Kodam Jaya selaku Komando Satuan Tugas Gabungan Terpadu Covid-19 berencana melimpahkan kasus Rachel Vennya kepada kepolisian. Rachel diketahui kaburnya dari karantina di Rumah Sakit Darurat Covid-19 (RSDC) Wisma Atlet setelah pulang dari luar negeri.
"Karena ranah sipil, dari Kodam Jaya akan dilimpahkan masalahnya ke polisi," kata Kepala Penerangan Kodam Jaya, Kolonel Artileri Pertahanan Udara (Arh) Herwin BS di Jakarta.

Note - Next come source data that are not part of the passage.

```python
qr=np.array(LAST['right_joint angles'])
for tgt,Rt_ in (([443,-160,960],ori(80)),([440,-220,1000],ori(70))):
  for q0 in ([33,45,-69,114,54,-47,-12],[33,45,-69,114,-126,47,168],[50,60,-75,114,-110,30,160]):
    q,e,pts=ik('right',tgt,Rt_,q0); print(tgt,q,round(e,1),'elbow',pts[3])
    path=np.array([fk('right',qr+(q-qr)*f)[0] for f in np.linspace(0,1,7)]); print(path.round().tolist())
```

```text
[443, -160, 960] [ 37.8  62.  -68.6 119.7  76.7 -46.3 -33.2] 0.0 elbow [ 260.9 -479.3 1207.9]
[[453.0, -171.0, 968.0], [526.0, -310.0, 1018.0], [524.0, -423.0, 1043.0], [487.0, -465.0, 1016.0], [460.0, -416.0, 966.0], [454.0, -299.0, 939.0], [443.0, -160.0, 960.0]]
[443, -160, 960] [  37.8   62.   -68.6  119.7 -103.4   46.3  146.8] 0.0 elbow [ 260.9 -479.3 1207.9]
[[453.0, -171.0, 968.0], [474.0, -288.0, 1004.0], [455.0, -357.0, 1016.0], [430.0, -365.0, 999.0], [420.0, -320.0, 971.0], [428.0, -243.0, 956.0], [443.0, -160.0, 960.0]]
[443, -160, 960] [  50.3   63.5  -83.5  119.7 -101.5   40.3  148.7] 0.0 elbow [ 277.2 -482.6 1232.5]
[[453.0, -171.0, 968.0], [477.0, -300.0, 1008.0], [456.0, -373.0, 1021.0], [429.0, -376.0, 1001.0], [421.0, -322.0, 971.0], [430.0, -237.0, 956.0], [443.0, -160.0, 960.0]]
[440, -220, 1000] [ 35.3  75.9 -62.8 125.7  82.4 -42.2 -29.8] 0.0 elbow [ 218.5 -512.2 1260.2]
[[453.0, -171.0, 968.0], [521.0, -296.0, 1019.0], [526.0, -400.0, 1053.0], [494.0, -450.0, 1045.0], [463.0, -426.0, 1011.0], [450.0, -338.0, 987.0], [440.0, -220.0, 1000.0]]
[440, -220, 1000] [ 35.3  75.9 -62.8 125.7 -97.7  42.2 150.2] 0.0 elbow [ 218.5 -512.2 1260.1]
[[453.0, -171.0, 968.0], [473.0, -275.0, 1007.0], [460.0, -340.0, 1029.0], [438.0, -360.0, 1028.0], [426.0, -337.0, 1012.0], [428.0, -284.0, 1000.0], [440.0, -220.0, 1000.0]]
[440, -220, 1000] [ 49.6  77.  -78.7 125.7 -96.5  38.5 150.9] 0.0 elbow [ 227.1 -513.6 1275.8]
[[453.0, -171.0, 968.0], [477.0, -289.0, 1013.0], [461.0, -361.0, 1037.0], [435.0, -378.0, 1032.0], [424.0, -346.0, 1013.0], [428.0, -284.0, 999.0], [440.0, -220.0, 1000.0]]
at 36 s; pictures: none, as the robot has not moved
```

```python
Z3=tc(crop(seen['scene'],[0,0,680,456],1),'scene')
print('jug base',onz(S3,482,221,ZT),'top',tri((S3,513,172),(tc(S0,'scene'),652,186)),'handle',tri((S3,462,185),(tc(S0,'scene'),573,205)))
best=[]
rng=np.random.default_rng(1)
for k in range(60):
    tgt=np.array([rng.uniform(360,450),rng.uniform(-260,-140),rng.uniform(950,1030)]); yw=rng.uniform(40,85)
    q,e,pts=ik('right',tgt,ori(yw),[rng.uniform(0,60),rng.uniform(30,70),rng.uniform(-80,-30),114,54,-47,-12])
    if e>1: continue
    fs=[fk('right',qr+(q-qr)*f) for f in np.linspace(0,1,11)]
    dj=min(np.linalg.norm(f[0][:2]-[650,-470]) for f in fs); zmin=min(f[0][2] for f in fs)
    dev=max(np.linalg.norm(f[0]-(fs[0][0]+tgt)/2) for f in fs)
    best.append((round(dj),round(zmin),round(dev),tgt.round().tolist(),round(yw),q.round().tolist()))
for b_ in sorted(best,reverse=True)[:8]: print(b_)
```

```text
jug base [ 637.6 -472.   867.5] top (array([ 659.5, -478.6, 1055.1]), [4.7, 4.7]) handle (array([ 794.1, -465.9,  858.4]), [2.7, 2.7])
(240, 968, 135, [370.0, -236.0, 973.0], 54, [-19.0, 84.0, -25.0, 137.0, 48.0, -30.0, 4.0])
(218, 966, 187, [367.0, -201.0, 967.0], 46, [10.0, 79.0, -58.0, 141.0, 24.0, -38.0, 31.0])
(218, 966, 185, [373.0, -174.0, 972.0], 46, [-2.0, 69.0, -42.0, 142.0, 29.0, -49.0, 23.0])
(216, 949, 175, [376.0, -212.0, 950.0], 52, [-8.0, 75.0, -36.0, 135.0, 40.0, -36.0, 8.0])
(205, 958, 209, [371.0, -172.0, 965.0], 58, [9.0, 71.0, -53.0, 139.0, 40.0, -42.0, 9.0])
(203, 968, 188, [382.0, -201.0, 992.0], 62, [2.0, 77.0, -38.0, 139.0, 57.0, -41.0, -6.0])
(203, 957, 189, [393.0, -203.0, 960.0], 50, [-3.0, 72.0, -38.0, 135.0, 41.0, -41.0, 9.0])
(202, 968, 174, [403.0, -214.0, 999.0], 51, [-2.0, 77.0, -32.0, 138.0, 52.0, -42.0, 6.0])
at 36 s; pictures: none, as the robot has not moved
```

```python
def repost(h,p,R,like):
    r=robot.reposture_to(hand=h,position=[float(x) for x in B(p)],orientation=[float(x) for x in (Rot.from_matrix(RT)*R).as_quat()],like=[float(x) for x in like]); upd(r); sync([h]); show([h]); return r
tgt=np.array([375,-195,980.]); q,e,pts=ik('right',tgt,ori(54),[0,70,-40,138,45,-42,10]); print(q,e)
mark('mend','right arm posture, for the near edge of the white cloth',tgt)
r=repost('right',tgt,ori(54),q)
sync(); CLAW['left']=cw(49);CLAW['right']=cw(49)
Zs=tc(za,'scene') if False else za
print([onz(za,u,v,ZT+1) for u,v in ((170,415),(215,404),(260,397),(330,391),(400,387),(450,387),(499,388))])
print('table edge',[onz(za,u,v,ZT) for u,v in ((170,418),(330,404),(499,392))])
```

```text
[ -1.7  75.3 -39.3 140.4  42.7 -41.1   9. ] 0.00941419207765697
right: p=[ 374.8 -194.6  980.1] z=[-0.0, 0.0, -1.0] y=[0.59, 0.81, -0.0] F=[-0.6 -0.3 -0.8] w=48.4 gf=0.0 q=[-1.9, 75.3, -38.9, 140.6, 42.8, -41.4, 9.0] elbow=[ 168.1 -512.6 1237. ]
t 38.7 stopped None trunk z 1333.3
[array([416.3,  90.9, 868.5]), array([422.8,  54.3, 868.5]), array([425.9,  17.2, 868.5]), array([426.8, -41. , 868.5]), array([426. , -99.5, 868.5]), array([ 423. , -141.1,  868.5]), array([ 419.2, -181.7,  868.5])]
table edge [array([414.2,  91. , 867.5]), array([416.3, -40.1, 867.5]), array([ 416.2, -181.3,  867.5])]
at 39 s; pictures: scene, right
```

Demikian dikutip dari Antara, Jumat (15/10).
Kodam Jaya menemukan anggota TNI yang bertugas di Satgas Pengamanan di Bandara Soekarno Hatta Tangerang Banten, diduga mengatur agar selebgram Rachel Vennya lolos dari karantina setelah kembali dari luar negeri.
"Pada saat pendalaman kasus, ditemukan adanya dugaan tindakan non-prosedural oleh oknum anggota TNI Pengamanan Bandara Soetta berinisial FS," ujar Herwin.
Sebelumnya Polda Metro Jaya mengungkapkan sedang mempelajari kasus tersebut karena kewenangannya masih berada di bawah komando Kodam Jaya.
"Kita masih analisis dulu apakah masih di bawah kewenangan Satgas COVID-19 atau perlu penegakan hukum lainnya, masih kita kaji dulu," kata Direktur Reserse Kriminal Umum Polda Metro Jaya Kombes Pol Tubagus Ade Hidayat.
Tubagus mengatakan saat ini pihak Kepolisian belum mengambil tindakan apapun terkait kasus tersebut.
"Ya kita kan masih lihat dulu apakah perlu buat laporan model A atau masih dalam kapasitas satgas yang menangani dikembalikan saja. Kita belum tahu, belum ada tindakan hukumnya dari kita," katanya.